Heuristics for Programming Language Design

by Ville Laurikari on Monday, July 27, 2009

The primary purpose of the programming language is to make it easy for the programmer to communicate to other humans what the program does. Incidentally, the programs are also interpreted by the computer.

Jakob Nielsen, a famous usability guru, has defined ten general principles for user interface design. What follows are Nielsen’s principles applied to programming language design.

When reading this, bear in mind that a programming language is much more than just a language manual and a compiler. The whole development environment and ecosystem of libraries are as much part of the programming language as the syntax and semantics of the core language. Even the online community of programmers can be thought of part of the language. So when I’m talking about “programming languages”, I usually refer to the whole experience, not just the bare language.

These are ten general principles for programming language design. They are called “heuristics” because they are more in the nature of rules of thumb than specific usability guidelines. Some of these heuristics are clearly applicable to the design of the core language, some to the IDE, others perhaps to standard language libraries.

My apologies to Mr. Nielsen for messing with his stuff.

Visibility of system status

The system should always keep the programmer informed about what is going on, through appropriate feedback within reasonable time.

Match between system and the real world

The system should speak the programmers’ language, with words, phrases and concepts familiar to the programmer, rather than programming language theory-oriented terms. Follow real-world conventions, making the system behave in a natural and logical order.

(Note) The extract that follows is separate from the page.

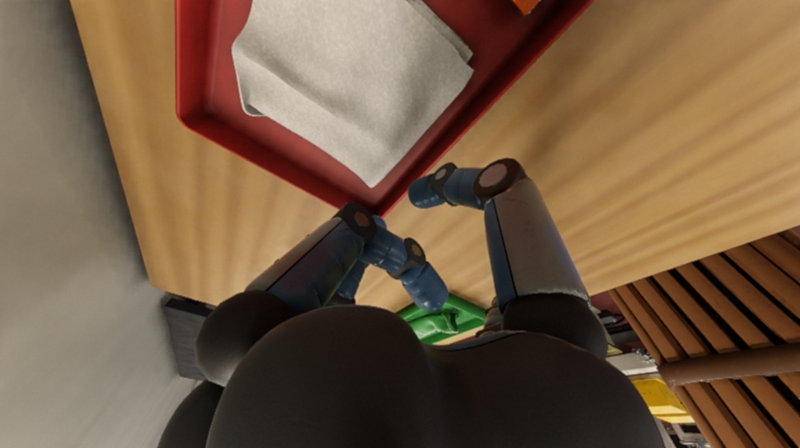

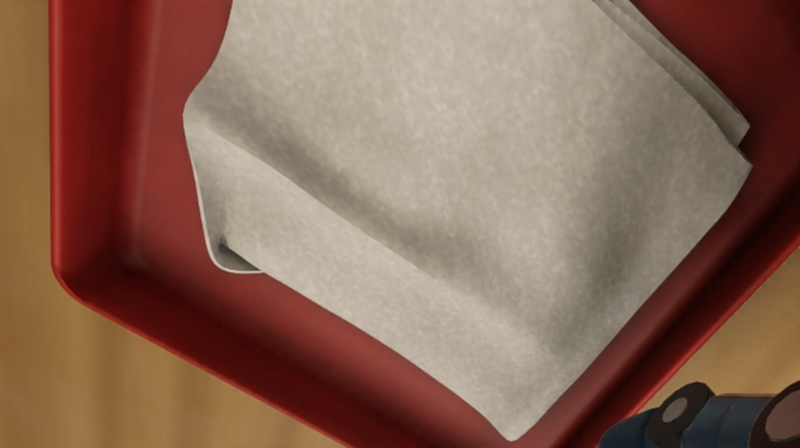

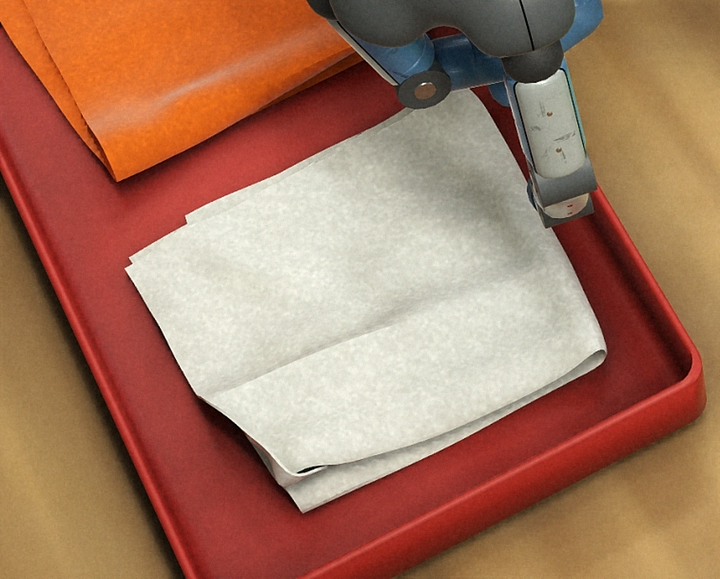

Programmer control and freedom

Real-world system resources are often unavailable or fail. Program code using these will need an effortless “emergency exit” to leave the unwanted state without having to clutter the code with error handling.

Consistency and standards

Programmers should not have to wonder whether different syntaxes, contexts, or names mean the same thing. Follow platform conventions.

Error prevention

Even better than good error codes is a careful design which prevents a problem from occurring in the first place. Either eliminate error-prone conditions or check for them and present programmers with information on the different ways their code may fail.

Recognition rather than recall

Minimize the programmer’s memory load by making objects, actions, and options visible. The programmer should not have to remember information from one part of the program to another. Instructions for use of the system should be visible or easily retrievable whenever appropriate.

Flexibility and efficiency of use

Accelerators – unseen by the novice programmer – may often speed up the interaction for the expert user such that the system can cater to both inexperienced and experienced users. Allow programmers to tailor frequent actions.

Aesthetic and minimalist design

Functions should not require arguments which are irrelevant or rarely needed. Every extra unit of information in a parameter list competes with the relevant units of information and diminishes their relative visibility.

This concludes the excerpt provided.